До меня донесся звук дружеского похлопывания по спине, а затем Марш произнес благодарственную речь, каждое слово из которой мне суждено было запомнить навсегда.
— Просто здорово, Дэнни! Как я уже говорил, тебе никогда не придется жалеть об этом. В определенном смысле, я делаю это для тебя. Ты станешь другим человеком, когда увидишь ее моими глазами. Я верну тебе твою извечную сущность, я сорву с твоих глаз пелену сна и дарую тебе спасение, но сейчас ты, к сожалению, не сможешь понять, что я имею в виду. Заклинаю тебя, помни о нашей старой дружбе и не думай, что я переменился!

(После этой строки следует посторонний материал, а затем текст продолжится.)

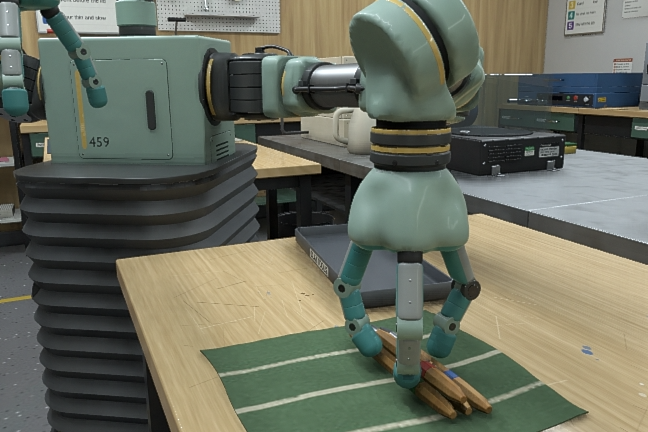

В полном недоумении поднявшись с кушетки, я увидел, как они, попыхивая толстыми сигарами, рука об руку пошли через лужайку. Что хотел сказать Марш этим своим странным и почти зловещим заверением? Чем меньше опасений оставалось у меня по одному поводу, тем больше их накапливалось по другому. С какой бы стороны я ни смотрел на это дело, оно казалось мне очень скверным.